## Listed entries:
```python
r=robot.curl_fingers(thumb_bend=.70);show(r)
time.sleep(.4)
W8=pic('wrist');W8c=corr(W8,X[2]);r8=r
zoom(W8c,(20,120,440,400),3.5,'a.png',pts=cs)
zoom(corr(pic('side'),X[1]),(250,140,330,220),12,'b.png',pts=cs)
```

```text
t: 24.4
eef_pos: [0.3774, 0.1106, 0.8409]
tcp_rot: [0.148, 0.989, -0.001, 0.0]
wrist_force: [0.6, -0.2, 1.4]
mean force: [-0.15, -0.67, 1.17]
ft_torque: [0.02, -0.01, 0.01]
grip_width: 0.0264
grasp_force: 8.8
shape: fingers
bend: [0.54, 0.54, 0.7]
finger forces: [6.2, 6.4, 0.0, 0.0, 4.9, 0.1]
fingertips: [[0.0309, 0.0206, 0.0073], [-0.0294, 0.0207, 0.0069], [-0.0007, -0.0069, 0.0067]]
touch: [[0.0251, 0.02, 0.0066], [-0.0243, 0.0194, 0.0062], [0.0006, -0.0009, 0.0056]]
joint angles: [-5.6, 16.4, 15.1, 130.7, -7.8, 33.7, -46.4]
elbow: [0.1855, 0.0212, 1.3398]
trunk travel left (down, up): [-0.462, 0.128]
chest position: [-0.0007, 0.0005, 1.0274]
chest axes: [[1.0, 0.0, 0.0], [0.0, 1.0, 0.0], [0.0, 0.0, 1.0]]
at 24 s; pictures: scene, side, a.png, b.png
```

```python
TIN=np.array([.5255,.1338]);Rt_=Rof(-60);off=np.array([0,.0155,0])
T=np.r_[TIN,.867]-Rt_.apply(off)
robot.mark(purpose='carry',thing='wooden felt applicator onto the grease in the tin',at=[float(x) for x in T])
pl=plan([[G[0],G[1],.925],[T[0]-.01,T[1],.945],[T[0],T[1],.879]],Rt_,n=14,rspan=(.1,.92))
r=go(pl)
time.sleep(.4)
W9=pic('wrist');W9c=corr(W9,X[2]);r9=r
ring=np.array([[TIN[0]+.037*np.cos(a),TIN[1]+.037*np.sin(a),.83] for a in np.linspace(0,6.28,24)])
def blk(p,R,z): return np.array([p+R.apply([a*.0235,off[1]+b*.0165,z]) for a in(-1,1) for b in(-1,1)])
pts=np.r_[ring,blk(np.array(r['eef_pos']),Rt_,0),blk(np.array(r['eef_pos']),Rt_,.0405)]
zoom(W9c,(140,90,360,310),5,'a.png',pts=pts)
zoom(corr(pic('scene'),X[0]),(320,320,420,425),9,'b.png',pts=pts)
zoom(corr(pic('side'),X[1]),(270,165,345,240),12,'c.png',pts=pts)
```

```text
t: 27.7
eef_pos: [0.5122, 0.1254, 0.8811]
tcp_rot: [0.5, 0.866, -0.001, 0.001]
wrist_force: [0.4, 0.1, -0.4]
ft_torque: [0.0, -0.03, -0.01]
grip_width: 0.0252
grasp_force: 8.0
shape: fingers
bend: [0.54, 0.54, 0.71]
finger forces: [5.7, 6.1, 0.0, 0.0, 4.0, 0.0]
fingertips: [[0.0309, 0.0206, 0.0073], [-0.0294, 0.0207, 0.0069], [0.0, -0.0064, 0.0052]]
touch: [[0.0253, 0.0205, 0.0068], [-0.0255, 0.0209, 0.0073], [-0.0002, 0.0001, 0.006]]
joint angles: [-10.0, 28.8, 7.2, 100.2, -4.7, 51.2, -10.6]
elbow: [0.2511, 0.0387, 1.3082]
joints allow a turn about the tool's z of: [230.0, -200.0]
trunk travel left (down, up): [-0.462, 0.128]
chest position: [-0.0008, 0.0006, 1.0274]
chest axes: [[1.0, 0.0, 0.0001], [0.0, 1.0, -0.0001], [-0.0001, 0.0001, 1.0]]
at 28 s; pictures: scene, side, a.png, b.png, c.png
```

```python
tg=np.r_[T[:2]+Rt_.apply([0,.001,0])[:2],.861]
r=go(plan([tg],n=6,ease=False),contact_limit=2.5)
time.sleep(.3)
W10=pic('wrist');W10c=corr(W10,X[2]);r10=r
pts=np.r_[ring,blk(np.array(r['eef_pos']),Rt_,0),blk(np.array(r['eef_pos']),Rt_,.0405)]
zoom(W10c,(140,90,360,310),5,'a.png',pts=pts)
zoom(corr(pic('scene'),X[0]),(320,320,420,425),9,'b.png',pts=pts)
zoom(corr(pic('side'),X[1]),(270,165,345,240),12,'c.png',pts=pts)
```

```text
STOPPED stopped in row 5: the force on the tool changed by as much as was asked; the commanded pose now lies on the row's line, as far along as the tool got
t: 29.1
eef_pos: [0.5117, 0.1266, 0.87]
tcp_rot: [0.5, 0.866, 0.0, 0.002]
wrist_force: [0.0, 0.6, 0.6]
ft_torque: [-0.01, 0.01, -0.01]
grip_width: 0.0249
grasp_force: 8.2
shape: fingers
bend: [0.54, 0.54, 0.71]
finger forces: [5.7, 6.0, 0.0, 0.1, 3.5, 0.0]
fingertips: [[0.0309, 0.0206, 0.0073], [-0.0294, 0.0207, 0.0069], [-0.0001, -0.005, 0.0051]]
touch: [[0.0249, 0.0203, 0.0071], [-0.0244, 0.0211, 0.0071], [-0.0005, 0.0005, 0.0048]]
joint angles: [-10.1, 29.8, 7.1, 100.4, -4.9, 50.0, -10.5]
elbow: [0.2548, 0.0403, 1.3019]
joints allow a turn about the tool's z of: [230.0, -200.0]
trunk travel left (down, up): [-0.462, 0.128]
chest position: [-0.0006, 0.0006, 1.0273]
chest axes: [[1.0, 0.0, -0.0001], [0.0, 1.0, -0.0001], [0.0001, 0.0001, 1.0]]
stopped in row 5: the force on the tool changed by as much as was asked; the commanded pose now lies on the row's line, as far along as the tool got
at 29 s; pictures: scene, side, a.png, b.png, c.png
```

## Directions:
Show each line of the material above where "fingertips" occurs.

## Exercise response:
fingertips: [[0.0309, 0.0206, 0.0073], [-0.0294, 0.0207, 0.0069], [-0.0007, -0.0069, 0.0067]]
fingertips: [[0.0309, 0.0206, 0.0073], [-0.0294, 0.0207, 0.0069], [0.0, -0.0064, 0.0052]]
fingertips: [[0.0309, 0.0206, 0.0073], [-0.0294, 0.0207, 0.0069], [-0.0001, -0.005, 0.0051]]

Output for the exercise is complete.